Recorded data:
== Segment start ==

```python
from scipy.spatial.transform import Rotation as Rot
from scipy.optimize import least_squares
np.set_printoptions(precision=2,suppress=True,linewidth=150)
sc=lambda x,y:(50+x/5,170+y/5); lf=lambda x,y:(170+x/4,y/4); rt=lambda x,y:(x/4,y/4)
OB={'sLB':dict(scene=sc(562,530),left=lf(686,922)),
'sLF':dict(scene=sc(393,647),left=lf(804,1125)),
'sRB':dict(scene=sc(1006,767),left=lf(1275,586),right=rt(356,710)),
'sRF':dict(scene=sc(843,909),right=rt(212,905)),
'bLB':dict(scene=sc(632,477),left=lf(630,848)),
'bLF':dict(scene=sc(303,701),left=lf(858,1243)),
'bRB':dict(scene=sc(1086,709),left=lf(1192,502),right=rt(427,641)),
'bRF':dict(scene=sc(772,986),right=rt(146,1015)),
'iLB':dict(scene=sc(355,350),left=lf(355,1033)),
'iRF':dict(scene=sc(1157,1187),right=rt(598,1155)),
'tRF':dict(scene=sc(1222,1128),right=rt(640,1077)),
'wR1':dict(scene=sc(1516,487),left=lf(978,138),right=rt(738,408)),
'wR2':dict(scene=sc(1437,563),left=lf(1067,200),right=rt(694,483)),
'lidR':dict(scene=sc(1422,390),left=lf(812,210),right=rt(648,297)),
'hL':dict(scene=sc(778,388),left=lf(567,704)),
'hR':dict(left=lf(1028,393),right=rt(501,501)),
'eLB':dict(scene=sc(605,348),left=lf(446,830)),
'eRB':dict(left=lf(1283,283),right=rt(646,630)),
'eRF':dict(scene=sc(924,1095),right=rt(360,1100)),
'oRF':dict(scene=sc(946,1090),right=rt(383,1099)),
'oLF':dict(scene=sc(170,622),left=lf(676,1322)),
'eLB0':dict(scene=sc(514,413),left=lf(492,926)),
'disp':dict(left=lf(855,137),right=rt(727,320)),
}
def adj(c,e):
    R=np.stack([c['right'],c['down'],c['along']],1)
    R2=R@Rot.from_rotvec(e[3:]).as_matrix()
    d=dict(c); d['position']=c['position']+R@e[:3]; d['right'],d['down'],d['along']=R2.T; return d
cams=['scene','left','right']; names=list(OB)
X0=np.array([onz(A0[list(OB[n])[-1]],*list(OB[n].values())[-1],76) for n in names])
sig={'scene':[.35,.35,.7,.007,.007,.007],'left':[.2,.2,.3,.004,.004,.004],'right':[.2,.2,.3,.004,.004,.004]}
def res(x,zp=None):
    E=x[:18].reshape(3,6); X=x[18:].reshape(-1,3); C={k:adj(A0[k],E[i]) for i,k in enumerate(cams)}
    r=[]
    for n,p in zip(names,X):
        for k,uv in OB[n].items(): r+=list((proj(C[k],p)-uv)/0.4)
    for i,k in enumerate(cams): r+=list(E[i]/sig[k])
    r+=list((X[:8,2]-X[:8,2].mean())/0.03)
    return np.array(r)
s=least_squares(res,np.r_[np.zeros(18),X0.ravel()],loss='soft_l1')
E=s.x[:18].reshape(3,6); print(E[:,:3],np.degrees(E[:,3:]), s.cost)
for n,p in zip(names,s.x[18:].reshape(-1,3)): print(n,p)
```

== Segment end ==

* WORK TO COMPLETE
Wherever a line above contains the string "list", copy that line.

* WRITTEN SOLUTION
cams=['scene','left','right']; names=list(OB)
X0=np.array([onz(A0[list(OB[n])[-1]],*list(OB[n].values())[-1],76) for n in names])
        for k,uv in OB[n].items(): r+=list((proj(C[k],p)-uv)/0.4)
    for i,k in enumerate(cams): r+=list(E[i]/sig[k])
    r+=list((X[:8,2]-X[:8,2].mean())/0.03)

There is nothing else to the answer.